October 18, 2013 in Features, Seven

Avett Brothers see fan base grow as sound evolves

By The Spokesman-Review
 

If you go

The Avett Brothers

with Nicholas David

When: Saturday, 8 p.m.

Where: INB Performing Arts Center, 334 W. Spokane Falls Blvd.

Tickets: $34.50-$45, through TicketsWest; call (800) 325-SEAT

The Avett Brothers played the Bing Crosby Theater the last time they came to Spokane in 2010, following their major-label debut, “I and Love and You.”

On Saturday, they stop by the INB Performing Arts Center in support of the new “Magpie and the Dandelion” – after tonight’s show at KeyArena in Seattle.

It’s an indication just how far the North Carolina folk-rockers have come since teaming up with uber-producer Rick Rubin for those two albums and last year’s “The Carpenter.”

Some longtime fans consider it a wrong turn, as the shouting and foot-stomping of the band’s early low-fi, banjo-driven days have yielded to a more polished, pop-centric sound, complete with drums and electric guitar.

But a broader audience has embraced the new direction. “Emotionalism,” the Avetts’ last pre-Rubin release in 2007, peaked at No. 134 on the Billboard Top 200. “I and Love and You” reached No. 16, while “The Carpenter” debuted at No. 4.

“Magpie and the Dandelion,” released Tuesday, grew out of the recording sessions for “The Carpenter” but has an identity of its own.

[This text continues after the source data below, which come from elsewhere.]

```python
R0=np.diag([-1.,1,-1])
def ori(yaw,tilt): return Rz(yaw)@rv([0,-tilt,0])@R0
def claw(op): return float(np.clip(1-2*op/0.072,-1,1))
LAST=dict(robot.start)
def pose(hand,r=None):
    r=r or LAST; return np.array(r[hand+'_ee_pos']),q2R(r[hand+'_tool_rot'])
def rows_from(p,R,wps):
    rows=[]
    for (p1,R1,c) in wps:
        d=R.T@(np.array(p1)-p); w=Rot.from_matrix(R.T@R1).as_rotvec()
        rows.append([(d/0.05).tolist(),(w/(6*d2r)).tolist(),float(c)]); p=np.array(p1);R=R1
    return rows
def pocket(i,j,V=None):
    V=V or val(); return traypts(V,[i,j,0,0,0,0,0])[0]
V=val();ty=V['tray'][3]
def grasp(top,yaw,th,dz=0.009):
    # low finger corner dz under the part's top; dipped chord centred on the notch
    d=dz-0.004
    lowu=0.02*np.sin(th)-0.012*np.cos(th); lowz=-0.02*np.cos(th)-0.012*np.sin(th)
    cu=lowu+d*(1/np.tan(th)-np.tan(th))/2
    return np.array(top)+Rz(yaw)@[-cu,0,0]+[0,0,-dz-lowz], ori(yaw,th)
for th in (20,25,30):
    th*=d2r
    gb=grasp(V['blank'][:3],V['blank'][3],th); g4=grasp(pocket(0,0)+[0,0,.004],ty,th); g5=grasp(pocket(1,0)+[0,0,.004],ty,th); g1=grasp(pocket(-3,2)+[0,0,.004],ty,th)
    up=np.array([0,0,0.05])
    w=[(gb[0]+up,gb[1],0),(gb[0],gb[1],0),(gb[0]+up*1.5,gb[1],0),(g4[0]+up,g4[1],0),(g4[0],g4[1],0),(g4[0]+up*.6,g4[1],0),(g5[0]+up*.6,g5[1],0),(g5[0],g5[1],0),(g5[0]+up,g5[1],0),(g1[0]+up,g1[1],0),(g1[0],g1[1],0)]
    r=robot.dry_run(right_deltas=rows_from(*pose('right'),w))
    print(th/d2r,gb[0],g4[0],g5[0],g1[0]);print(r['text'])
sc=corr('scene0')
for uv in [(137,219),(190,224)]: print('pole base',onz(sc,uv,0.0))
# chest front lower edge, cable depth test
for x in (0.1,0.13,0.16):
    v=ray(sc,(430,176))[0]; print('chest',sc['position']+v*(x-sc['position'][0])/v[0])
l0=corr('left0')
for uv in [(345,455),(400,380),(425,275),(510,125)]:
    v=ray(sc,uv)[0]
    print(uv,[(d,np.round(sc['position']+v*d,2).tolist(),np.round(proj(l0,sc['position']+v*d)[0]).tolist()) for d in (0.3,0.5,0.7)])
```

“We initially thought of this as part two … but we realize it’s its own thing,” Scott Avett, the shorter, banjo-playing brother, told radio.com in June. “It’s a very interesting occurrence we didn’t intend. It’s a nice surprise.”

While similarly ballad-oriented, “Magpie” has a bit more of the classic Avetts feel. Banjo features on four of its 11 songs – still slim pickings, but twice the total of “The Carpenter.” It begins with the countrified “Open Ended Life,” full of fiddle and mouth harp, contemplating an untethered, carefree existence.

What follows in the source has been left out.